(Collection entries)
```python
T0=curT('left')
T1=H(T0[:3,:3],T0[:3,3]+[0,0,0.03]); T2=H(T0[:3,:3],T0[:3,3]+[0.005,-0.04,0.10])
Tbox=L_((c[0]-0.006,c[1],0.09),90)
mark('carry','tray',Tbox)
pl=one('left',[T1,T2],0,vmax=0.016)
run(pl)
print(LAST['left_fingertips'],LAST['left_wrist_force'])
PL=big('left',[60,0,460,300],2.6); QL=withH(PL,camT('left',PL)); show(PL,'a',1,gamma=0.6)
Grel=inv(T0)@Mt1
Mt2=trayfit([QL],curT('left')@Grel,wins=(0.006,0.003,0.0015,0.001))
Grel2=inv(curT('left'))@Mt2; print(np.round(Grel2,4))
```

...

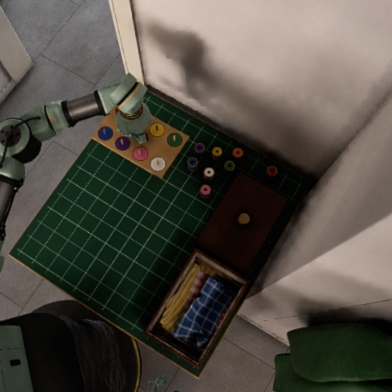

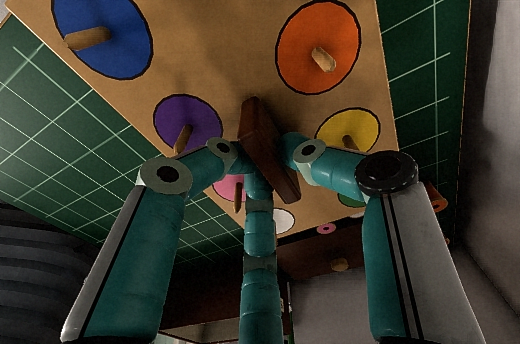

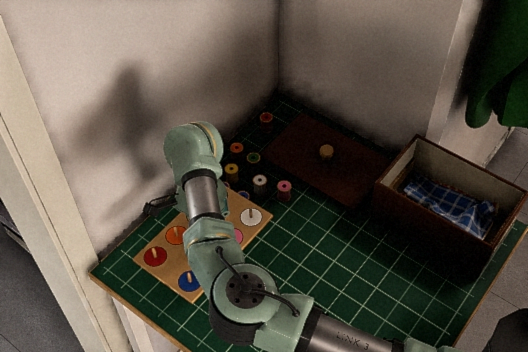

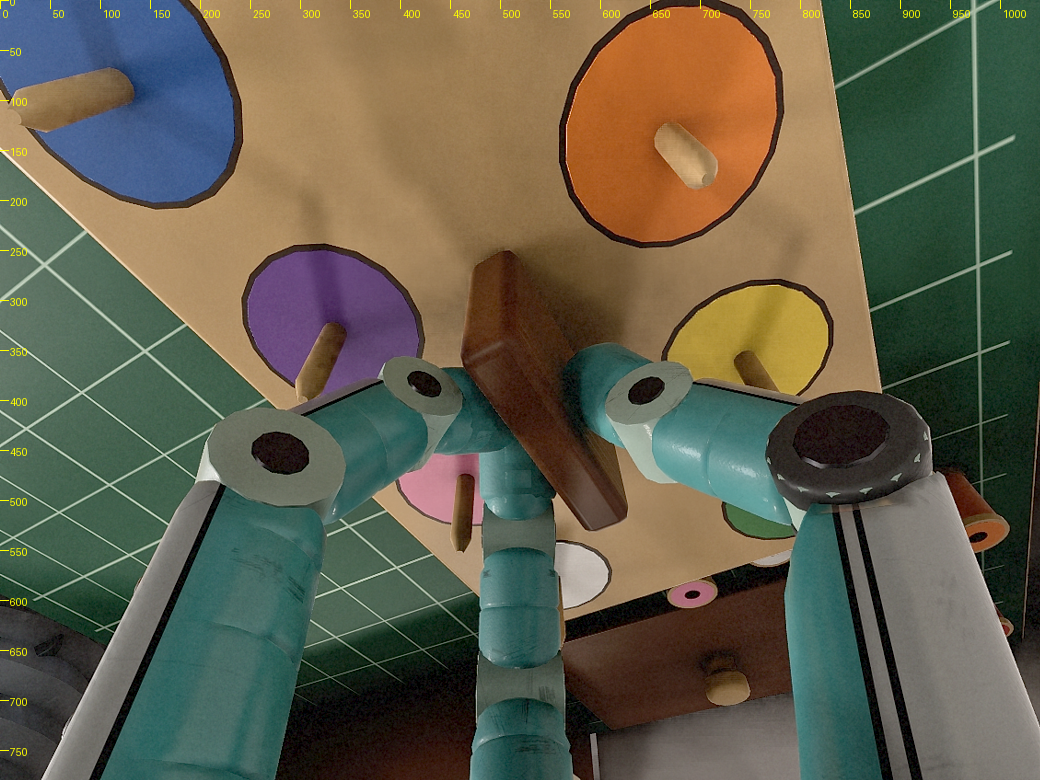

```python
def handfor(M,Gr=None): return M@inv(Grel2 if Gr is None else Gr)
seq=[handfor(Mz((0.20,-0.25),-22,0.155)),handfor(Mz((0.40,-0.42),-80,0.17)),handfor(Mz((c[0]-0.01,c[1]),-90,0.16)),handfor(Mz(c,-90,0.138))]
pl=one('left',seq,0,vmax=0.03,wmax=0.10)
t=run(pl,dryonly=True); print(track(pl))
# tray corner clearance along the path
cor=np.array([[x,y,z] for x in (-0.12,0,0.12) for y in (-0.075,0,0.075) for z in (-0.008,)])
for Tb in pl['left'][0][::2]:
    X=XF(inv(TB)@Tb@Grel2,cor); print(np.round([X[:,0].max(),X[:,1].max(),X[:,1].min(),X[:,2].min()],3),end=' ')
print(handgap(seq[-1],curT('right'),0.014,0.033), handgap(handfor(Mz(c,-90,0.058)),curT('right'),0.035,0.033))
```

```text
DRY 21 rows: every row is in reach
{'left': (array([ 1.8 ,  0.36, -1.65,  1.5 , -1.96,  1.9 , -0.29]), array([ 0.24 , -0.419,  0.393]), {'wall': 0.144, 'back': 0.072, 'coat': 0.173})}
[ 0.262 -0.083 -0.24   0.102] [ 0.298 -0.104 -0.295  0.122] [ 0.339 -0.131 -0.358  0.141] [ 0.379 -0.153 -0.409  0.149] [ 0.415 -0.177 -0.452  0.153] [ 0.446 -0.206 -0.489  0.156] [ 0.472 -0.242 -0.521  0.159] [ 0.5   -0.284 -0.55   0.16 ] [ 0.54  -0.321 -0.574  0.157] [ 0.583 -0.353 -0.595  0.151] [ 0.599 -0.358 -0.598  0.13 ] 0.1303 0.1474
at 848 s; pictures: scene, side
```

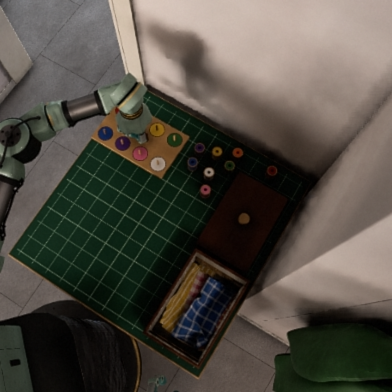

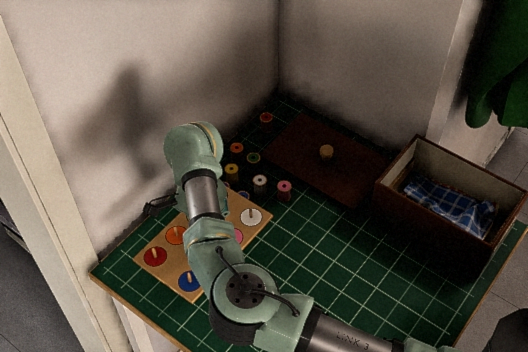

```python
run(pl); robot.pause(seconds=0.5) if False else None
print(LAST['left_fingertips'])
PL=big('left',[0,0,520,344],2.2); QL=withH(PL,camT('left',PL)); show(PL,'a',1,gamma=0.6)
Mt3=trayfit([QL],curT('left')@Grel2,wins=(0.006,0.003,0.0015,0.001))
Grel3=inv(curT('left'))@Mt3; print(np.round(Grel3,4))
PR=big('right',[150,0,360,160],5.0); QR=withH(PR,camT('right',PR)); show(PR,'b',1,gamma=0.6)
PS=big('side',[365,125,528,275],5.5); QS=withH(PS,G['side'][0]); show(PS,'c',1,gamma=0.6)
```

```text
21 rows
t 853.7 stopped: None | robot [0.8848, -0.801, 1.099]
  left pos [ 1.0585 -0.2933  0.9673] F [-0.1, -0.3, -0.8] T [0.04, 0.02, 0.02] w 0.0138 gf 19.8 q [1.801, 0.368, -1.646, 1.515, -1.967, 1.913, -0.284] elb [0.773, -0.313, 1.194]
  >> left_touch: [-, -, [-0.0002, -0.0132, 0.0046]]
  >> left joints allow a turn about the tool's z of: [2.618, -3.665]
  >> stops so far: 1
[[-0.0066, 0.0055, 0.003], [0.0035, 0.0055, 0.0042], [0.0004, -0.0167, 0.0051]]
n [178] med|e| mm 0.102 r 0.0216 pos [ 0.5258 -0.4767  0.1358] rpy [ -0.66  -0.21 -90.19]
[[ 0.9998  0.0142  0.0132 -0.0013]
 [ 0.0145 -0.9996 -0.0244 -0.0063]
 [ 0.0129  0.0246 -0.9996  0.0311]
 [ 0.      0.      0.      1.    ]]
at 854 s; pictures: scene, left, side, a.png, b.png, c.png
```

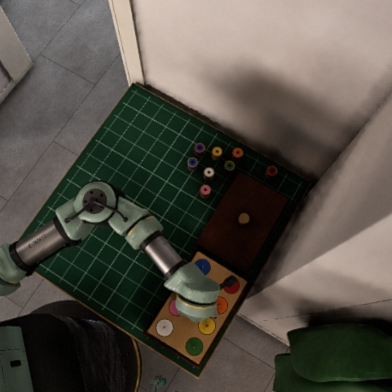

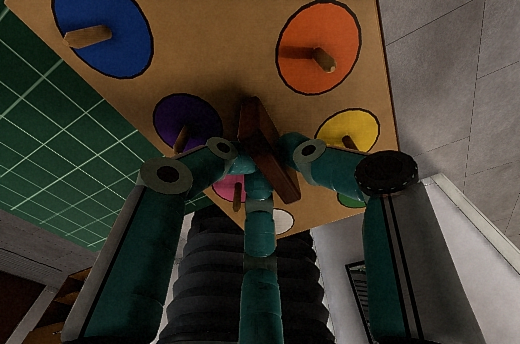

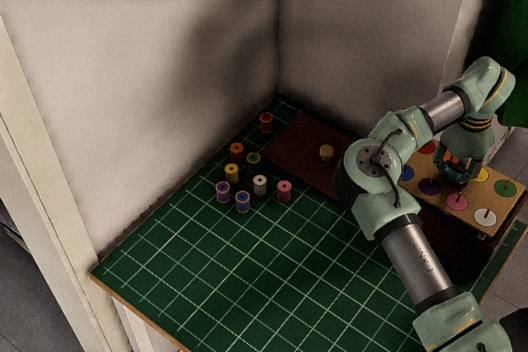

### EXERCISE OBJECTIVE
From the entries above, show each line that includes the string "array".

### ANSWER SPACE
cor=np.array([[x,y,z] for x in (-0.12,0,0.12) for y in (-0.075,0,0.075) for z in (-0.008,)])
{'left': (array([ 1.8 ,  0.36, -1.65,  1.5 , -1.96,  1.9 , -0.29]), array([ 0.24 , -0.419,  0.393]), {'wall': 0.144, 'back': 0.072, 'coat': 0.173})}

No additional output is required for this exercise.